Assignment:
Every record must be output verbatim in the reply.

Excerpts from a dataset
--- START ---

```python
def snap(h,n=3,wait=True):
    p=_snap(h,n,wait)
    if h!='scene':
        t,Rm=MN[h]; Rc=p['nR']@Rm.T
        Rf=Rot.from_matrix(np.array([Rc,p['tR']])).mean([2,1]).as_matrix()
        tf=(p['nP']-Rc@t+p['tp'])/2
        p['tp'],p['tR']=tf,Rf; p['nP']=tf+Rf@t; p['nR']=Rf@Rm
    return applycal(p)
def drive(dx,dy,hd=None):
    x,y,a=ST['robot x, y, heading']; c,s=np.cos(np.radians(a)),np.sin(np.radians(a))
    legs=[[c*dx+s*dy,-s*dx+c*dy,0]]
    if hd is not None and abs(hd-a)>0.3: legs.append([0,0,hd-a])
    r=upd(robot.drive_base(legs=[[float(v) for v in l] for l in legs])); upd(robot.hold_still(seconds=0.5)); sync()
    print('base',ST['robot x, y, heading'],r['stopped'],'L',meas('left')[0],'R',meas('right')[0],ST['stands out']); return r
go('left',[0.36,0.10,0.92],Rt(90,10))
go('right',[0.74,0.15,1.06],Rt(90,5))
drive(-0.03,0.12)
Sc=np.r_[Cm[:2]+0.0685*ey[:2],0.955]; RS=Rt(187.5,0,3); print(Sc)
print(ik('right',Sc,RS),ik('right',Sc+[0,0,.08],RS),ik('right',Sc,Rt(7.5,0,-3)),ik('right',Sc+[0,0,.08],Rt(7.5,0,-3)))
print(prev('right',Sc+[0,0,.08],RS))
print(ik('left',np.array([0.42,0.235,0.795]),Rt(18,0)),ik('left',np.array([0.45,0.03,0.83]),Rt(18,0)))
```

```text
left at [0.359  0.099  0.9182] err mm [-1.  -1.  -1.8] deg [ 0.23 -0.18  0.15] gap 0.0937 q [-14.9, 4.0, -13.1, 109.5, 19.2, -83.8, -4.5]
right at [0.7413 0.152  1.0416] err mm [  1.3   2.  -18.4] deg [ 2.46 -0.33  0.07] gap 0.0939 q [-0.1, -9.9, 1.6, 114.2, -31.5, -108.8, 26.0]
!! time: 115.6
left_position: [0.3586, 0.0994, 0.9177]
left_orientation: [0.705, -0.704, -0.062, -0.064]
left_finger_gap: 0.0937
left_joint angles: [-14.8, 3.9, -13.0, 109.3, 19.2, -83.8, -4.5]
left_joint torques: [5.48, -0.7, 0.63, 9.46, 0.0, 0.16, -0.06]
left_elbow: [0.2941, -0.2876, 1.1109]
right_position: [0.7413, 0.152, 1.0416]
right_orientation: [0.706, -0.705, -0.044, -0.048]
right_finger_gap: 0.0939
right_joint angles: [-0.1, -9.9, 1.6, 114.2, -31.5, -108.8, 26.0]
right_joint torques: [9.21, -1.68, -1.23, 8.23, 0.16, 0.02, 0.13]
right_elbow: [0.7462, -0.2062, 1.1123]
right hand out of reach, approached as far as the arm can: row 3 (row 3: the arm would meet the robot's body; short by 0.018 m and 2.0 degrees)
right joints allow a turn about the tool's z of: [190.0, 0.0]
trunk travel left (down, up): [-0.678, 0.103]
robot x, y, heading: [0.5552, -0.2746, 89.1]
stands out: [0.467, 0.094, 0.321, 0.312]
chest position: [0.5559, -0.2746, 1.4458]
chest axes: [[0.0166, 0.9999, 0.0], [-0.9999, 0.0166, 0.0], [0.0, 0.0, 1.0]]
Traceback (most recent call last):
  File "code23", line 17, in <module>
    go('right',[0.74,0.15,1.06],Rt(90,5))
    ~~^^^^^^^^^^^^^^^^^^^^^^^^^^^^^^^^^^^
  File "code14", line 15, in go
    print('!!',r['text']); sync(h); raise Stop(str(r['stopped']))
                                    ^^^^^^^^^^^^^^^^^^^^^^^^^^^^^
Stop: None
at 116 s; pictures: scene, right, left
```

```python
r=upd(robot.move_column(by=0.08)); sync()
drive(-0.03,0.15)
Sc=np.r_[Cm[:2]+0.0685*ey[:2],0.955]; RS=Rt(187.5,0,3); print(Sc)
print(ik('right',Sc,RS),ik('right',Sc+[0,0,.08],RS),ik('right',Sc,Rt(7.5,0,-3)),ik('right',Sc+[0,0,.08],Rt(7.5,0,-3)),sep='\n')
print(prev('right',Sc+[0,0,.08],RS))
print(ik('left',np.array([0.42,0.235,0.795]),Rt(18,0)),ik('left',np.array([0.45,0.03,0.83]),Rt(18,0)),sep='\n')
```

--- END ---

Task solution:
```python
def snap(h,n=3,wait=True):
    p=_snap(h,n,wait)
    if h!='scene':
        t,Rm=MN[h]; Rc=p['nR']@Rm.T
        Rf=Rot.from_matrix(np.array([Rc,p['tR']])).mean([2,1]).as_matrix()
        tf=(p['nP']-Rc@t+p['tp'])/2
        p['tp'],p['tR']=tf,Rf; p['nP']=tf+Rf@t; p['nR']=Rf@Rm
    return applycal(p)
def drive(dx,dy,hd=None):
    x,y,a=ST['robot x, y, heading']; c,s=np.cos(np.radians(a)),np.sin(np.radians(a))
    legs=[[c*dx+s*dy,-s*dx+c*dy,0]]
    if hd is not None and abs(hd-a)>0.3: legs.append([0,0,hd-a])
    r=upd(robot.drive_base(legs=[[float(v) for v in l] for l in legs])); upd(robot.hold_still(seconds=0.5)); sync()
    print('base',ST['robot x, y, heading'],r['stopped'],'L',meas('left')[0],'R',meas('right')[0],ST['stands out']); return r
go('left',[0.36,0.10,0.92],Rt(90,10))
go('right',[0.74,0.15,1.06],Rt(90,5))
drive(-0.03,0.12)
Sc=np.r_[Cm[:2]+0.0685*ey[:2],0.955]; RS=Rt(187.5,0,3); print(Sc)
print(ik('right',Sc,RS),ik('right',Sc+[0,0,.08],RS),ik('right',Sc,Rt(7.5,0,-3)),ik('right',Sc+[0,0,.08],Rt(7.5,0,-3)))
print(prev('right',Sc+[0,0,.08],RS))
print(ik('left',np.array([0.42,0.235,0.795]),Rt(18,0)),ik('left',np.array([0.45,0.03,0.83]),Rt(18,0)))
```

```text
left at [0.359  0.099  0.9182] err mm [-1.  -1.  -1.8] deg [ 0.23 -0.18  0.15] gap 0.0937 q [-14.9, 4.0, -13.1, 109.5, 19.2, -83.8, -4.5]
right at [0.7413 0.152  1.0416] err mm [  1.3   2.  -18.4] deg [ 2.46 -0.33  0.07] gap 0.0939 q [-0.1, -9.9, 1.6, 114.2, -31.5, -108.8, 26.0]
!! time: 115.6
left_position: [0.3586, 0.0994, 0.9177]
left_orientation: [0.705, -0.704, -0.062, -0.064]
left_finger_gap: 0.0937
left_joint angles: [-14.8, 3.9, -13.0, 109.3, 19.2, -83.8, -4.5]
left_joint torques: [5.48, -0.7, 0.63, 9.46, 0.0, 0.16, -0.06]
left_elbow: [0.2941, -0.2876, 1.1109]
right_position: [0.7413, 0.152, 1.0416]
right_orientation: [0.706, -0.705, -0.044, -0.048]
right_finger_gap: 0.0939
right_joint angles: [-0.1, -9.9, 1.6, 114.2, -31.5, -108.8, 26.0]
right_joint torques: [9.21, -1.68, -1.23, 8.23, 0.16, 0.02, 0.13]
right_elbow: [0.7462, -0.2062, 1.1123]
right hand out of reach, approached as far as the arm can: row 3 (row 3: the arm would meet the robot's body; short by 0.018 m and 2.0 degrees)
right joints allow a turn about the tool's z of: [190.0, 0.0]
trunk travel left (down, up): [-0.678, 0.103]
robot x, y, heading: [0.5552, -0.2746, 89.1]
stands out: [0.467, 0.094, 0.321, 0.312]
chest position: [0.5559, -0.2746, 1.4458]
chest axes: [[0.0166, 0.9999, 0.0], [-0.9999, 0.0166, 0.0], [0.0, 0.0, 1.0]]
Traceback (most recent call last):
  File "code23", line 17, in <module>
    go('right',[0.74,0.15,1.06],Rt(90,5))
    ~~^^^^^^^^^^^^^^^^^^^^^^^^^^^^^^^^^^^
  File "code14", line 15, in go
    print('!!',r['text']); sync(h); raise Stop(str(r['stopped']))
                                    ^^^^^^^^^^^^^^^^^^^^^^^^^^^^^
Stop: None
at 116 s; pictures: scene, right, left
```

```python
r=upd(robot.move_column(by=0.08)); sync()
drive(-0.03,0.15)
Sc=np.r_[Cm[:2]+0.0685*ey[:2],0.955]; RS=Rt(187.5,0,3); print(Sc)
print(ik('right',Sc,RS),ik('right',Sc+[0,0,.08],RS),ik('right',Sc,Rt(7.5,0,-3)),ik('right',Sc+[0,0,.08],Rt(7.5,0,-3)),sep='\n')
print(prev('right',Sc+[0,0,.08],RS))
print(ik('left',np.array([0.42,0.235,0.795]),Rt(18,0)),ik('left',np.array([0.45,0.03,0.83]),Rt(18,0)),sep='\n')
```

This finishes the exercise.